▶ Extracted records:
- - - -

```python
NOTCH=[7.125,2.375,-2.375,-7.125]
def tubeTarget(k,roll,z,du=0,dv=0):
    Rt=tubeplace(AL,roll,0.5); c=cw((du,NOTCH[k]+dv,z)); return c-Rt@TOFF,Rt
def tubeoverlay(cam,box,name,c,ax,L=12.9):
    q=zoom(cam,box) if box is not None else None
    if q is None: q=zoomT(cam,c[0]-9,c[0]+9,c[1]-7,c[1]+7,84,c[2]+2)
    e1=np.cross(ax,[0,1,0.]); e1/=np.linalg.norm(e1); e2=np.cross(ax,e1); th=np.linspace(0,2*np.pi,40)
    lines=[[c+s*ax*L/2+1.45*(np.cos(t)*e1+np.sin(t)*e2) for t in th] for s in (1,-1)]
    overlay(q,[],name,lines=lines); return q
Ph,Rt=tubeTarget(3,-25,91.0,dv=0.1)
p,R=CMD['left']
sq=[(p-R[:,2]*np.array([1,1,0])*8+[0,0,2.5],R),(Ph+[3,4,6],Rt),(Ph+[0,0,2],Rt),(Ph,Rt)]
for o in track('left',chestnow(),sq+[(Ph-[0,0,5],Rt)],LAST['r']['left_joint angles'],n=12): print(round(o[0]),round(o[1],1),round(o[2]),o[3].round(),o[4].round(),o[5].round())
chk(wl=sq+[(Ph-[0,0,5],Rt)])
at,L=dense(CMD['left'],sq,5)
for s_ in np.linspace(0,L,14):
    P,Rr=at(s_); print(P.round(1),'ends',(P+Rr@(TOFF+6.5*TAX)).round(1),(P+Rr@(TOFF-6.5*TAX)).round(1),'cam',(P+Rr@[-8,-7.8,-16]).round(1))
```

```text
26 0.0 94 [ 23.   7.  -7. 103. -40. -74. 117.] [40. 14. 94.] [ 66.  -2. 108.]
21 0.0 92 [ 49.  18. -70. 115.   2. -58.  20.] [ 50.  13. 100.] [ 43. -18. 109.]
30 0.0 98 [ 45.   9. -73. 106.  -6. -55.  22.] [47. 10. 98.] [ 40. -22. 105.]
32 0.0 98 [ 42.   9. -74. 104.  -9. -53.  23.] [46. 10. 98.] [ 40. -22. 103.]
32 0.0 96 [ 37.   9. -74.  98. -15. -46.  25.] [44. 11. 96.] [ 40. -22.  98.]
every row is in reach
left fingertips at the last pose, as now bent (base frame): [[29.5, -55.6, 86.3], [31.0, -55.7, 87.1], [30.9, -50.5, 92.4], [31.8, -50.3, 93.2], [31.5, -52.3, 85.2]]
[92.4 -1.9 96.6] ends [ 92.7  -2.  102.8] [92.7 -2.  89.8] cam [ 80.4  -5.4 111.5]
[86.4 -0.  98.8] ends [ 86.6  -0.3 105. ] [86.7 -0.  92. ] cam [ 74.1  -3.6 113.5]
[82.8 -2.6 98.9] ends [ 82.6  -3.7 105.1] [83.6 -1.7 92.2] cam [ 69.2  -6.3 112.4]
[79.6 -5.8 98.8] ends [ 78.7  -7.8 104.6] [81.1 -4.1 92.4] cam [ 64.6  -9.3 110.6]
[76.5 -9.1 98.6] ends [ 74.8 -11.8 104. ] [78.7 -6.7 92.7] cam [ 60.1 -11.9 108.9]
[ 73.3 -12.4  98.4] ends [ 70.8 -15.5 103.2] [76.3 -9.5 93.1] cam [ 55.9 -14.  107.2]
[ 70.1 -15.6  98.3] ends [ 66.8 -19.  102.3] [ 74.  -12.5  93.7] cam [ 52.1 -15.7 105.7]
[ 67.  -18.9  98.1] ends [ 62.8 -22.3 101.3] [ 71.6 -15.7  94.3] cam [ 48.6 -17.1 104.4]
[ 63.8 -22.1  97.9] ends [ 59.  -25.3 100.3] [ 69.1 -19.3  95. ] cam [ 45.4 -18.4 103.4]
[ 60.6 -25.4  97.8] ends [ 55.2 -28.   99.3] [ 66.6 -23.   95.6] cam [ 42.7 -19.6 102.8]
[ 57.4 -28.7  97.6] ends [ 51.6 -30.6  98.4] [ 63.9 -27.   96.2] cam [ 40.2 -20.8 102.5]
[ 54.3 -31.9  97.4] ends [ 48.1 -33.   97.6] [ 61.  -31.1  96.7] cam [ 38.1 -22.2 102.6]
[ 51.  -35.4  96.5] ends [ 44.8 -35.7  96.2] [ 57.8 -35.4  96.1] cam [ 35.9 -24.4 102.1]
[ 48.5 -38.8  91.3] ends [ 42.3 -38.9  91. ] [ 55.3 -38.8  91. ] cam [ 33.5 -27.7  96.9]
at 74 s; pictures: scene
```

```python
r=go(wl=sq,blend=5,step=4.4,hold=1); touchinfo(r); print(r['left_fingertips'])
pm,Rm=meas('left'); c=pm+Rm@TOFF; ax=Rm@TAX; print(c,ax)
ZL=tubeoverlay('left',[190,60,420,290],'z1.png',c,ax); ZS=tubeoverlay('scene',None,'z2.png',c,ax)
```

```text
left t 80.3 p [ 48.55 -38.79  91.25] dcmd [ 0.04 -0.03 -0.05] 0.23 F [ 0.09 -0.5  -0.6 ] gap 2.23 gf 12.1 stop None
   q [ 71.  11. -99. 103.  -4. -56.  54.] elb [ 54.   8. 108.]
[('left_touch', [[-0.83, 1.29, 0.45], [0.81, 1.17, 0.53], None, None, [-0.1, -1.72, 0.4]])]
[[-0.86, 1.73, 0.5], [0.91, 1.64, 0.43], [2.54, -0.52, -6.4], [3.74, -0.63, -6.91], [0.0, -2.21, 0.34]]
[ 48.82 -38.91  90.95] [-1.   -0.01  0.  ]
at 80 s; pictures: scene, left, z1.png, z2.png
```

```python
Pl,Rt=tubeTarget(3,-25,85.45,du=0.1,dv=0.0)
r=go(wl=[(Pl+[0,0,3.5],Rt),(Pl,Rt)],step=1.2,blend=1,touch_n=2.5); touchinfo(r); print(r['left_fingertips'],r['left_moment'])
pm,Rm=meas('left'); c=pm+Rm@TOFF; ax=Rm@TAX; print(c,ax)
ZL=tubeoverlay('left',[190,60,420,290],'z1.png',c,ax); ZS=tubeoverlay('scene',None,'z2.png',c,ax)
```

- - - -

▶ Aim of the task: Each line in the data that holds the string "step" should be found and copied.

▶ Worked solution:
r=go(wl=sq,blend=5,step=4.4,hold=1); touchinfo(r); print(r['left_fingertips'])
r=go(wl=[(Pl+[0,0,3.5],Rt),(Pl,Rt)],step=1.2,blend=1,touch_n=2.5); touchinfo(r); print(r['left_fingertips'],r['left_moment'])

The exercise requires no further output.